We tend to think of history as events that have happened in the past, but the more one attempts to study these events, the more one realizes how elusive the key details are. Human history is never preserved intact, but is reflected through a series of individual experiences, which are recorded directly or indirectly through written and oral records. An historian has to sift through this mass of confusing, and often contradictory, information in an attempt to reconstruct what they believe to be the most feasible interpretation, taking into account the more obvious attempts by those who would prefer a certain interpretation favoured. The Battle of Hastings was one of those events where an official version became imperative. Our most detailed source, the Norman author William of Poitiers, can be considered to have been writing what would today be recognized as propaganda. There are many problems with the use of that word for the eleventh century, but whatever the size of the reading public then, it seems clear to me that authors such as William of Poitiers were writing with posterity firmly in their sights. William had studied the classics and was impressed that he could know of the deeds of Julius Caesar a millennium after they occurred; he was determined that a similar fate should befall his patron, Duke William of Normandy – and in many ways William of Poitiers succeeded.

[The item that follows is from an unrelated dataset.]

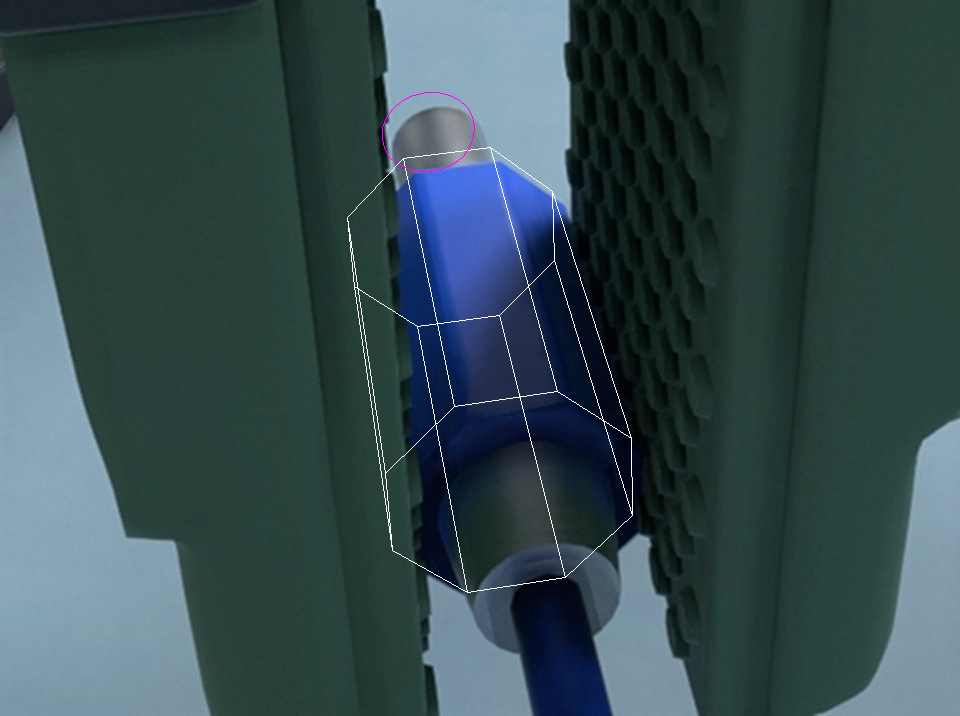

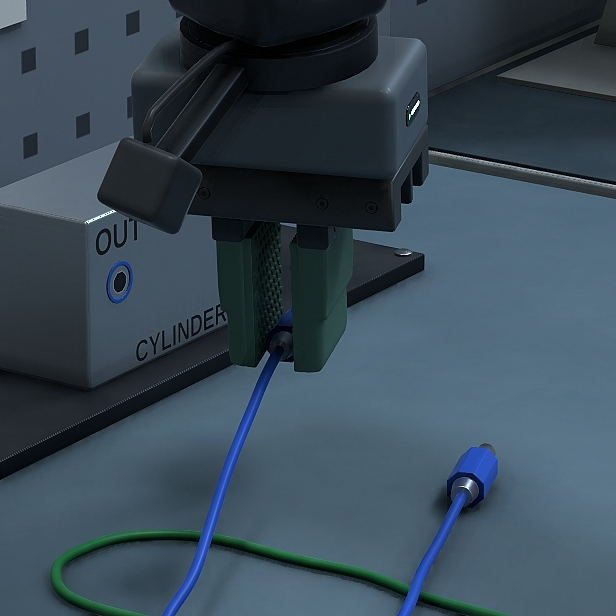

The other key word in this book’s title is ‘mythical’, from ‘myth’. ‘Myth’ is often misused in historical writing as a simple synonym for ‘false’ or ‘untruth’; sometimes even a ‘lie’. While the aphorism that ‘the first casualty of war is truth’ is a useful corrective when dealing with official accounts of conflict, one has to be careful not to base one’s entire epistemology upon such a phrase. ‘Myth’ is a polymeme – a word with multiple meanings. Theorists have disagreed over the word’s precise meaning ever since the subject became grounds for intellectual investigation in the nineteenth century. At this point, the focus, led by pioneers such as J.G. Frazer, was on the physical world and myths were believed to function as a way of explaining this. Myth was thus the counterpart to modern science and had no place in modernity. In the twentieth century, anthropologists and other social scientists began to broaden the term beyond the limitations set by this narrow definition, and increasingly read it symbolically as a way to understand how society functioned or human psychology. My definition is to see a myth as the way that an event is remembered and adapted to place the differences and similarities of the past, and understand it through immediate human experience. This transforms a single episode into a narrative that becomes a credo or cherished conviction. The idea of ‘rags to riches’ in the United States of America is a myth, which exists independently of any particular story or reality. Nevertheless, it is a myth that many Americans believe in, even if its validity is challenged. The story can be true or false, but it must have a powerful hold over its adherents. As we will see, our understanding of the Battle of Hastings has been deeply shaped by its ever-evolving mythical nature.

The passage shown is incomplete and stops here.